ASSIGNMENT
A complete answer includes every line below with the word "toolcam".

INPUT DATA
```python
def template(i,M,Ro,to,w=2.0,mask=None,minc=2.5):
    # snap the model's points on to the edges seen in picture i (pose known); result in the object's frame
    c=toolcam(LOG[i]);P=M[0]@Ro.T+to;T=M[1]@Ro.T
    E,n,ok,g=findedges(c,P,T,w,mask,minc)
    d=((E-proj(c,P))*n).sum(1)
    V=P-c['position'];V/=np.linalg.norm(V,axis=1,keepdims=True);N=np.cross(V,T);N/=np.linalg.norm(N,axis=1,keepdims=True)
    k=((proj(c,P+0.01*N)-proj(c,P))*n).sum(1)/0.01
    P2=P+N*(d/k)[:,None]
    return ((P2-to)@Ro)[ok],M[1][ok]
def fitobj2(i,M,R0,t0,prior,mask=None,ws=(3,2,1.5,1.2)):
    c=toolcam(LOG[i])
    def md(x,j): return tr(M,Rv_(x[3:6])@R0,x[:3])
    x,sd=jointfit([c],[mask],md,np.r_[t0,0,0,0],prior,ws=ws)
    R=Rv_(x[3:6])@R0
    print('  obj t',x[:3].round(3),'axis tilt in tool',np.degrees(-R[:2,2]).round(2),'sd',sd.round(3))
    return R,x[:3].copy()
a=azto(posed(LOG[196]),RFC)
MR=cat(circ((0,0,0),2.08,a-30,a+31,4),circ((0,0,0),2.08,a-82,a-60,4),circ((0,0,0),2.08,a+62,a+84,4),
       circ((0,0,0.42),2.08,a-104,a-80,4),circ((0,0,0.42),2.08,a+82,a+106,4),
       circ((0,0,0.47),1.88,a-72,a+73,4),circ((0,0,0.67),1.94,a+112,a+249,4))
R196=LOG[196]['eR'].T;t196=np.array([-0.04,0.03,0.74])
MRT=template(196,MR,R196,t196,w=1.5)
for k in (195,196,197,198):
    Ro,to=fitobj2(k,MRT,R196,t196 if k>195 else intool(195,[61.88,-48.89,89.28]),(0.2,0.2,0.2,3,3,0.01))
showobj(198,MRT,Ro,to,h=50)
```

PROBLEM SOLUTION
    c=toolcam(LOG[i]);P=M[0]@Ro.T+to;T=M[1]@Ro.T
    c=toolcam(LOG[i])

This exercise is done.